In Saudi Arabia, telecom leader stc is using Alloy to deliver sovereign cloud services that meet local data residency and regulatory requirements.
In Japan, Fujitsu uses Oracle Alloy to provide sovereign cloud and AI capabilities tailored to Japanese compliance needs.
In Italy, the Polo Strategico Nazionale (PSN) leverages Alloy as part of its managed public cloud offering to deliver secure and compliant cloud services to public administrations.

Alloy strikes a strong balance: It empowers local ecosystems to run a nationally branded sovereign cloud, keeping control of data and compliance, while Oracle provides the innovation foundation. It is not full independence, but it delivers sovereignty in practice for many use cases.

4) Oracle Compute Cloud@Customer

Oracle Compute Cloud@Customer (C3) is a private cloud appliance that delivers OCI services inside your data center. It is ideal for customers who want cloud elasticity and API compatibility with OCI, but who also need workloads to run locally due to latency, compliance, or data residency requirements.

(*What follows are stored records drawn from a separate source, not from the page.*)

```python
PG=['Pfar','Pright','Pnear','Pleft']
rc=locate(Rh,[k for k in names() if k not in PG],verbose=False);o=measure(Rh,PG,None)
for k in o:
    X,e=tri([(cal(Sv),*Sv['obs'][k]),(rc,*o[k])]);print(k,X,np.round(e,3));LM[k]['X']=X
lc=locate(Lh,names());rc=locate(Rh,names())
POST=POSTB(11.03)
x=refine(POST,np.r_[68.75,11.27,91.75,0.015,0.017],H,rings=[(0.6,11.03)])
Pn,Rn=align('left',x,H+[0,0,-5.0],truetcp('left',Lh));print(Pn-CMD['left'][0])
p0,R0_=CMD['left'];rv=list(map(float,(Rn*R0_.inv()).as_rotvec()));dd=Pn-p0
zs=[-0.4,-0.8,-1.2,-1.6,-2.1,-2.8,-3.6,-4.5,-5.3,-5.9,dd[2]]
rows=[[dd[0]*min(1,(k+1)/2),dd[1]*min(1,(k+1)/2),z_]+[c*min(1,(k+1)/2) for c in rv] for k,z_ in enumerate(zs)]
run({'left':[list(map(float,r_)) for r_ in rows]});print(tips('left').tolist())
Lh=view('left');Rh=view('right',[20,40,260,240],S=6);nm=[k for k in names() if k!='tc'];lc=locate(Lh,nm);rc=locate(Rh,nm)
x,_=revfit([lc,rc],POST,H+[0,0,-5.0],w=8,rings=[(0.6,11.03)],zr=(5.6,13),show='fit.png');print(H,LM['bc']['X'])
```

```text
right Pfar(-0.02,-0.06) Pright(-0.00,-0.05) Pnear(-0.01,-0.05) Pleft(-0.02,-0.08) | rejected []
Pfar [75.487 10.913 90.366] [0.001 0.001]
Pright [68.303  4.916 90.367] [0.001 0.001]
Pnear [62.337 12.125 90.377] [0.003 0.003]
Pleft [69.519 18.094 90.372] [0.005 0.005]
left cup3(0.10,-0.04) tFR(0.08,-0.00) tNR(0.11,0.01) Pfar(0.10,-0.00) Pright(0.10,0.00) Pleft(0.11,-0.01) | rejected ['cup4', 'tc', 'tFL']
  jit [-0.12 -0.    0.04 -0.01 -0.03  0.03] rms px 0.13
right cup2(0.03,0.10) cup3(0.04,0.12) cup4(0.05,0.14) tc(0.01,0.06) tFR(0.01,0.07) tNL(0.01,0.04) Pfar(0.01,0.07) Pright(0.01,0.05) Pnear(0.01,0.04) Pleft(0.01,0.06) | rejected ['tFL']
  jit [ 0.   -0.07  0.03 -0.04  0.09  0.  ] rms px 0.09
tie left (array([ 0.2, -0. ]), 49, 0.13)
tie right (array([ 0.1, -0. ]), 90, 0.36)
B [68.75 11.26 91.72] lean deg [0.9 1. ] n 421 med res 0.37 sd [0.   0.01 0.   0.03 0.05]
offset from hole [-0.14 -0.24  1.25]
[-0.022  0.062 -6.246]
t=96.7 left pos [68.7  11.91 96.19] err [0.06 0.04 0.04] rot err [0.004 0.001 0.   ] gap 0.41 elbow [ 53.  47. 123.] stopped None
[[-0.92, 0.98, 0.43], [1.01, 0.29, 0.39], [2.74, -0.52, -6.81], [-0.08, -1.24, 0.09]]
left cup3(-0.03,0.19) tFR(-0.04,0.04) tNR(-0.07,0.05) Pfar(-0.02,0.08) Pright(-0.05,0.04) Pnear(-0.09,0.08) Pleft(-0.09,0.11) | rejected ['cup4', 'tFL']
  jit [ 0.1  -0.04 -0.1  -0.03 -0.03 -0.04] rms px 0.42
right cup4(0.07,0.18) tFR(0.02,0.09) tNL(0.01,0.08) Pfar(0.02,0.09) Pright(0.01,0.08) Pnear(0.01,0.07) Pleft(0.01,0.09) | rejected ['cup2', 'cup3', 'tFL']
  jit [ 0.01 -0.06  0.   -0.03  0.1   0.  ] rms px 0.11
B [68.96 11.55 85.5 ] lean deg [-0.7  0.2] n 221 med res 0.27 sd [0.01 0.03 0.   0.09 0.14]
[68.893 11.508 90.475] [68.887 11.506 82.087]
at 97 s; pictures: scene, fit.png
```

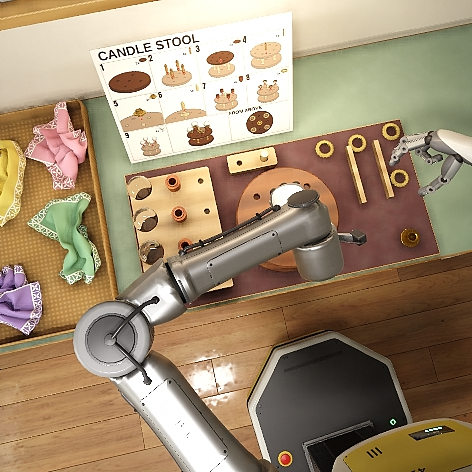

However, the control plane is still managed by Oracle (in a public OCI region or connected to the EU Sovereign Cloud). This means patching, upgrades, and critical operations are carried out by Oracle teams, even though the infrastructure is located in your facility. Connectivity back to Oracle is also required for normal lifecycle operations.

An additional strength of C3 is its seamless integration with OCI Dedicated Region. Customers can connect their local C3 instances to their Dedicated Region, effectively combining on-premises elasticity with the scale and service catalog of a full cloud region running inside their country. This creates a flexible architecture where workloads can be placed optimally on C3 for local control and performance, or on Dedicated Region for broader cloud capabilities.

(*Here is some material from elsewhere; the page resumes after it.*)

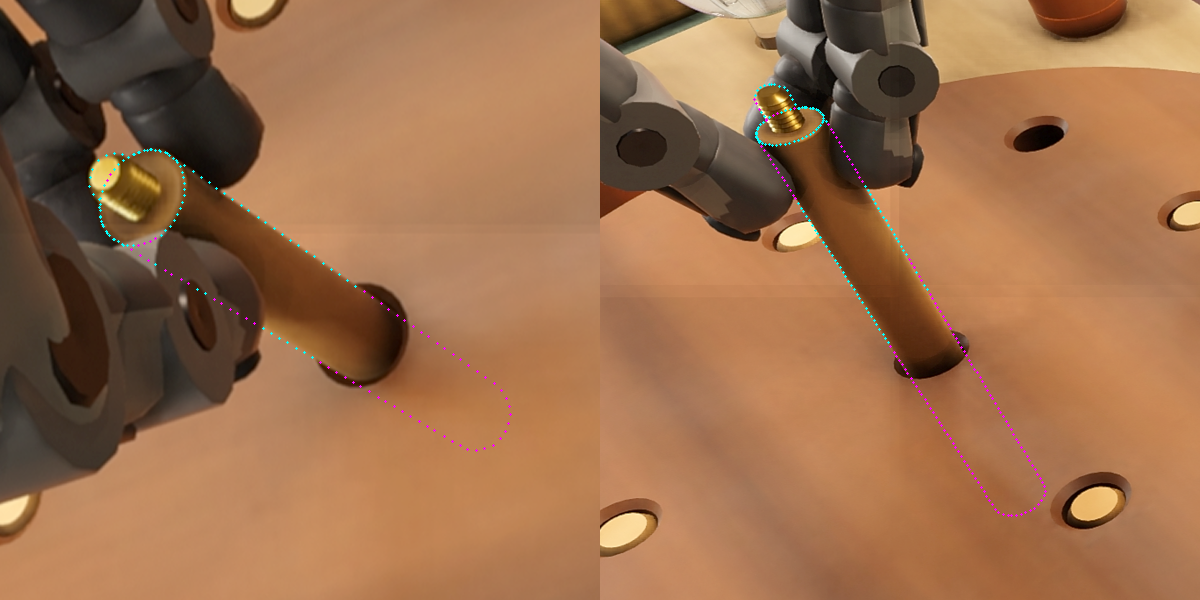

Oracle Compute Cloud@Customer key capabilities

This model is a pragmatic compromise. It guarantees data sovereignty by keeping workloads in-country, but governments or regulated organizations don’t need to staff or manage the complexity of lifecycle operations. With the option to connect to a Dedicated Region, C3 also opens the door to a multi-layer sovereign cloud strategy, blending local control with the breadth of a national-scale cloud.

5) Oracle Cloud Isolated Region (OCIR)

Oracle Cloud Isolated Region (OCIR) is a specialized deployment model designed for environments that require enhanced security, autonomy, and in-country governance at national or organizational scale. Like a Dedicated Region, it is a full OCI cloud region deployed on-premises, but it is operated in a more restricted and isolated mode, with minimized dependency on Oracle’s global backbone.

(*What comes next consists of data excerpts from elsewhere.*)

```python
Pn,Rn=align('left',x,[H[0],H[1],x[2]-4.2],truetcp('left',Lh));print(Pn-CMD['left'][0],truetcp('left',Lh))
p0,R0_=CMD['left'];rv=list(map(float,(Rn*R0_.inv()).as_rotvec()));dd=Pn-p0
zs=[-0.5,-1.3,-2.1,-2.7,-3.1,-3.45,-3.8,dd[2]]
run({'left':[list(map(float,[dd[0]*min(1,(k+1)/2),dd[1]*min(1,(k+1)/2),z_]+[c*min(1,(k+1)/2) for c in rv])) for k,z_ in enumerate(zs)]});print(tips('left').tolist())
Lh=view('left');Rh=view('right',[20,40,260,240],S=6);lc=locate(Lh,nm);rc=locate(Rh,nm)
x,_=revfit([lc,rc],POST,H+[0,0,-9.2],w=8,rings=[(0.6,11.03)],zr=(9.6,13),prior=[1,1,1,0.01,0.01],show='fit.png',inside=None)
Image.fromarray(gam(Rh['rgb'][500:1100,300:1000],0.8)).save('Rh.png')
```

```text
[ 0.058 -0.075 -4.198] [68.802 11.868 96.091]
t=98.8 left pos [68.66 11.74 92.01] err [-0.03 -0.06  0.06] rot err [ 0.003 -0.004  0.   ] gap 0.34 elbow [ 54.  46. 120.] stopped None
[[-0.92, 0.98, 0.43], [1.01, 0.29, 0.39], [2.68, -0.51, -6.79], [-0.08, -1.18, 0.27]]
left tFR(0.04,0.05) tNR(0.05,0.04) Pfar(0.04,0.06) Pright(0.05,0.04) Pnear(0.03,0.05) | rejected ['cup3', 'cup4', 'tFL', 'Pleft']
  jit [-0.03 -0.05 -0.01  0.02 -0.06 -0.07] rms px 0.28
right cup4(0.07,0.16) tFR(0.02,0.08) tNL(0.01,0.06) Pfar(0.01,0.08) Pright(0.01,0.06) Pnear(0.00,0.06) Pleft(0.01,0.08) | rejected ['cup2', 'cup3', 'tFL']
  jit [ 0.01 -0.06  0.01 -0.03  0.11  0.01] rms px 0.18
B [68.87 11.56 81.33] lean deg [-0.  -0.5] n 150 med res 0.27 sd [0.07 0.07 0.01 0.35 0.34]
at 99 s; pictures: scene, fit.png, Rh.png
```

Oracle Cloud Isolated Region

Example in practice: Singapore’s Defence Science and Technology Agency (DSTA) has selected OCIR to support the Ministry of Defence (MINDEF) and the Singapore Armed Forces (SAF). The deployment provides an air-gapped, sovereign cloud with high-performance compute and AI capabilities to strengthen C4 (Command, Control, Communications, and Computers) systems. It ensures secure operations, scalability, and rapid decision-making, all within a fully national framework.

OCIR is particularly suited to government ministries, defense, or intelligence organizations that want a nationally hosted cloud hub with strong autonomy, while still retaining the scalability and service richness of a hyperscale platform.

OCIR represents a strategic anchor, providing a sovereign cloud backbone for an entire country or authority that combines national-scale control with the innovation and reliability of Oracle Cloud.

6) Oracle Compute Cloud@Customer Isolated (C3I)

Oracle Compute Cloud@Customer Isolated (C3I) is the solution for organizations that need the highest degree of operational autonomy without running a full sovereign cloud program.

C3I is deployed into a customer’s data center and runs in an air-gapped configuration. The control plane is hosted locally and does not rely on Oracle’s global backbone. This means the customer or the designated authority is in charge of lifecycle operations, updates, and connectivity policies. Oracle provides the technology stack and ensures that the platform can evolve, but operations and control are fully handed to the customer/partner.

Scenario for defense organizations: Imagine a defense ministry operating an Oracle Cloud Isolated Region (OCIR) as its central sovereign cloud hub. Non-sensitive workloads such as HR, logistics, or training could run on regular C3 instances connected to OCIR’s control plane. At the same time, highly sensitive or tactical workloads, such as battlefield data analysis, mission planning, or classified operations, could be deployed on C3I instances. These isolated instances would be managed by local defense teams in the field, operating autonomously even in disconnected or hostile environments. This dual approach allows governments to combine centralized governance through OCIR with operational independence in mission-critical scenarios.

Oracle Compute Cloud@Customer Isolated

C3I represents the pinnacle of autonomy: The ability to maintain full local control for sensitive workloads while integrating into a broader sovereign cloud architecture anchored by OCIR.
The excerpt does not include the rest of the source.